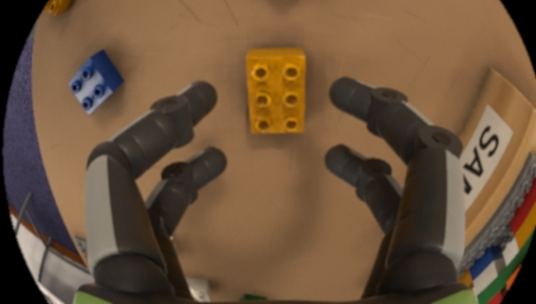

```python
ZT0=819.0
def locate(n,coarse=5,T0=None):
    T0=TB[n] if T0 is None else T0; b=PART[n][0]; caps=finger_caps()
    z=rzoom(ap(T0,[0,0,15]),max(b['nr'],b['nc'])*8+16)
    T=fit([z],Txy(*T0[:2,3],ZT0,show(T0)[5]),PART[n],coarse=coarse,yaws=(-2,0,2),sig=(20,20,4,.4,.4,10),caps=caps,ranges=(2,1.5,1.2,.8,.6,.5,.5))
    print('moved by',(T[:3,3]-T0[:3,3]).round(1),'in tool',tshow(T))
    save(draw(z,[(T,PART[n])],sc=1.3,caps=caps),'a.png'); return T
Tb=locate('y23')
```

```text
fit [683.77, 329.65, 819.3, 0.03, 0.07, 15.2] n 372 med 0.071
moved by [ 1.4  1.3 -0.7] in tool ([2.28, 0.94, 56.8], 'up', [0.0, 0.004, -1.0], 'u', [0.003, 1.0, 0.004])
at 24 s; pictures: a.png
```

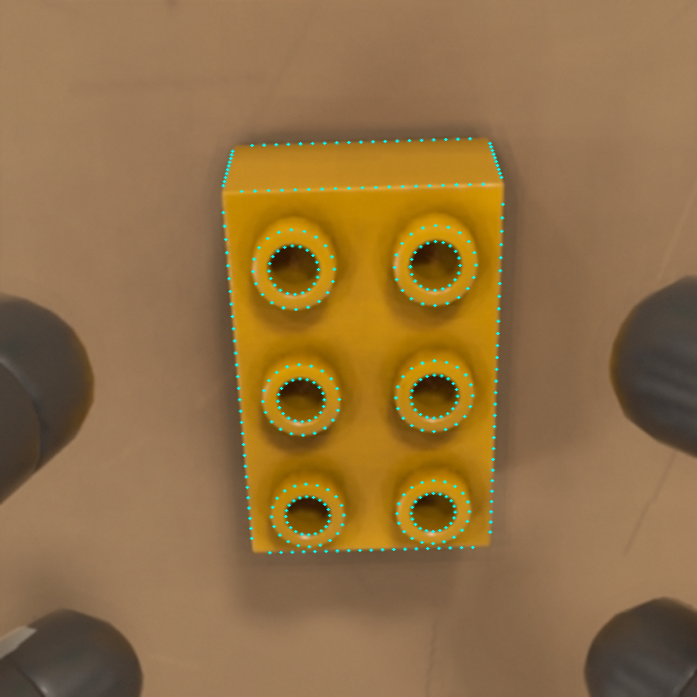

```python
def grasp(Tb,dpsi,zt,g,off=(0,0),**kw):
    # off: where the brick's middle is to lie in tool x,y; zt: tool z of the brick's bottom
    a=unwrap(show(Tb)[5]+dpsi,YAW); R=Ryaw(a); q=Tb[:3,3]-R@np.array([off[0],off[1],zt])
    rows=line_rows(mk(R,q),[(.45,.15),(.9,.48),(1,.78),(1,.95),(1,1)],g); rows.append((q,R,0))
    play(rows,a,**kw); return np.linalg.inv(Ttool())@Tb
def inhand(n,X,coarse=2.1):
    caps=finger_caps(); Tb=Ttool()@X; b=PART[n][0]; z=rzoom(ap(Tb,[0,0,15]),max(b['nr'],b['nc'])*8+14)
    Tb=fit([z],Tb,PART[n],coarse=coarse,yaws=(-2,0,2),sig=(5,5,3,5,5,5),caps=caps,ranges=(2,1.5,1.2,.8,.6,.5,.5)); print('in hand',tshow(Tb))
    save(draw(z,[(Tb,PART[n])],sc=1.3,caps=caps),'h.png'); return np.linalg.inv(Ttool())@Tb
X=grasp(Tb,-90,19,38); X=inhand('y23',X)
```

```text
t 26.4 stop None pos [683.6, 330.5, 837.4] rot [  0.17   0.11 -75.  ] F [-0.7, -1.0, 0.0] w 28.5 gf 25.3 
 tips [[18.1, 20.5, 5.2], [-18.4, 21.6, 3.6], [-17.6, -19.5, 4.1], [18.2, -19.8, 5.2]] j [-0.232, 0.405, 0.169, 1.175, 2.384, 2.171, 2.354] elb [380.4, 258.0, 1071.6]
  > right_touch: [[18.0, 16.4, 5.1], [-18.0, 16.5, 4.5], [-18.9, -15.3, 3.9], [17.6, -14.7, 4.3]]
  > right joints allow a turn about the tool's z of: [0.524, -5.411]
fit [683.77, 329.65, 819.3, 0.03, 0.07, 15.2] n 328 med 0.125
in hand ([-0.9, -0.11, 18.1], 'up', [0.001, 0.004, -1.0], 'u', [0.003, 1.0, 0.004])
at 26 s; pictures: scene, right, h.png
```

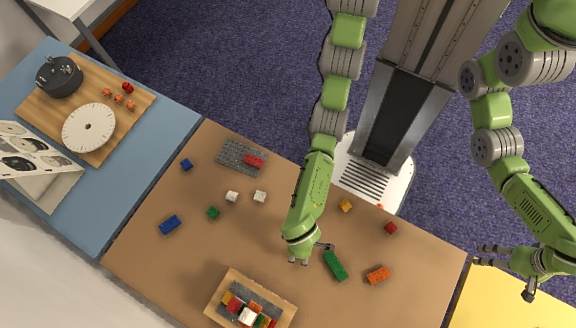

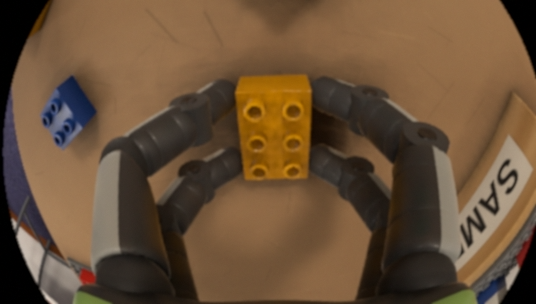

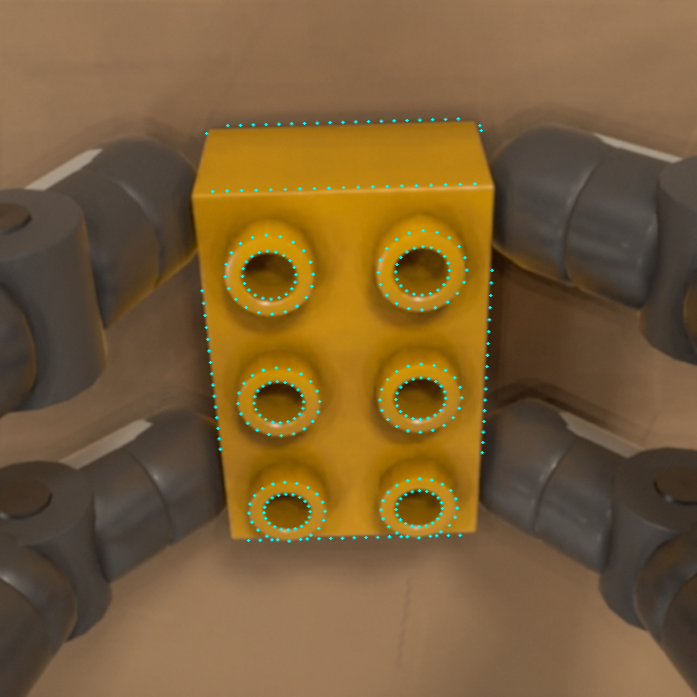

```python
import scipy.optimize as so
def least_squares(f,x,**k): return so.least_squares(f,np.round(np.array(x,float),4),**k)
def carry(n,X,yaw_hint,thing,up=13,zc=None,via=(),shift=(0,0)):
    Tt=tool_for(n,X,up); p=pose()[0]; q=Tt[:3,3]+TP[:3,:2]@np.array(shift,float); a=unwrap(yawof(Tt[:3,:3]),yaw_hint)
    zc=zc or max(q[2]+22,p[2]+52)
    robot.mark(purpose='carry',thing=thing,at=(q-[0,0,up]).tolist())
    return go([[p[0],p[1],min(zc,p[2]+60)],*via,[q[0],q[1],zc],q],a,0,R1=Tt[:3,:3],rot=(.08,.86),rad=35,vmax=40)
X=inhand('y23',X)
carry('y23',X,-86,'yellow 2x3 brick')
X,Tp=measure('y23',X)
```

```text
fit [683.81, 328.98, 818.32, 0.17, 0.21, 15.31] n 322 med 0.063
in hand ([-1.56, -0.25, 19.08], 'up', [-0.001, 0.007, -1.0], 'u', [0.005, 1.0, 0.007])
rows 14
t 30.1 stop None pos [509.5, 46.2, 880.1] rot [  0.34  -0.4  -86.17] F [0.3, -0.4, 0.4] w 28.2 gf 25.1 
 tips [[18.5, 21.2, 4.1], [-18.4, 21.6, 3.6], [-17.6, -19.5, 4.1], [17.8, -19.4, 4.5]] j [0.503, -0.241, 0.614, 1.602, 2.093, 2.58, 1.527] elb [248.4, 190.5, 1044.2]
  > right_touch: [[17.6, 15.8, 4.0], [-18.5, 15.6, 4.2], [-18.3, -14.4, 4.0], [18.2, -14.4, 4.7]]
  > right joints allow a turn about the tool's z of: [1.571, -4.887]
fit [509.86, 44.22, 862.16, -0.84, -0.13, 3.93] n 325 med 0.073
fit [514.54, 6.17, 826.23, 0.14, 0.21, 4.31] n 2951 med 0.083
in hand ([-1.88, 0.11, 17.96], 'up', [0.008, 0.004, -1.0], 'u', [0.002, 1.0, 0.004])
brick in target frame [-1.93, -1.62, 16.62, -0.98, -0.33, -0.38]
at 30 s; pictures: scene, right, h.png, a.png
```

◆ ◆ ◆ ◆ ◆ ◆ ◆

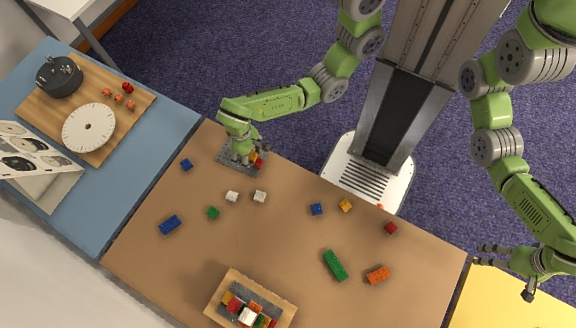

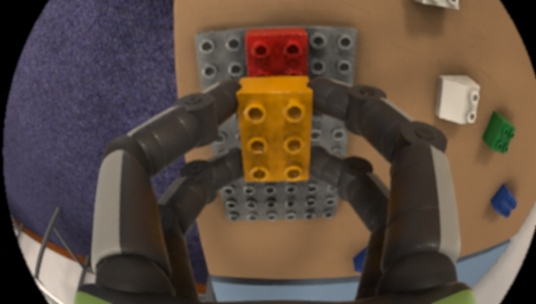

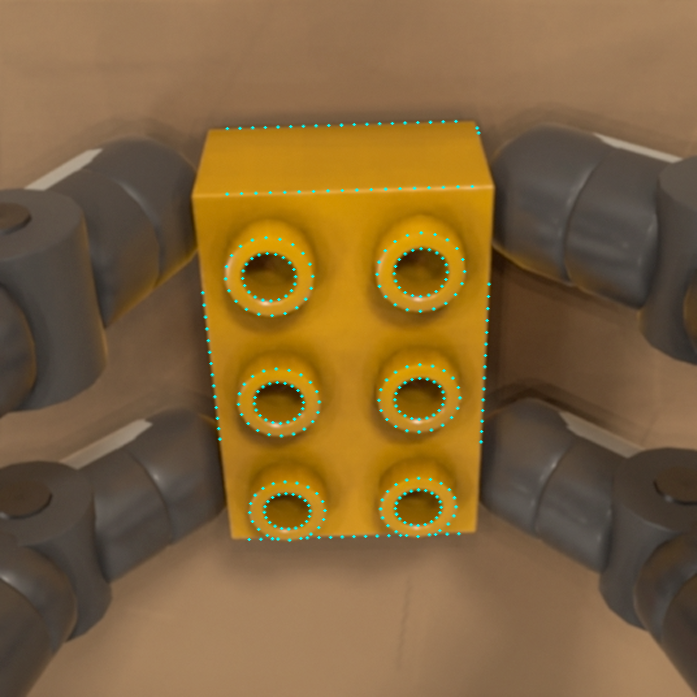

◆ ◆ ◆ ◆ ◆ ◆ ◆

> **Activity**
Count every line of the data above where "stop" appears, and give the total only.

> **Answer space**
2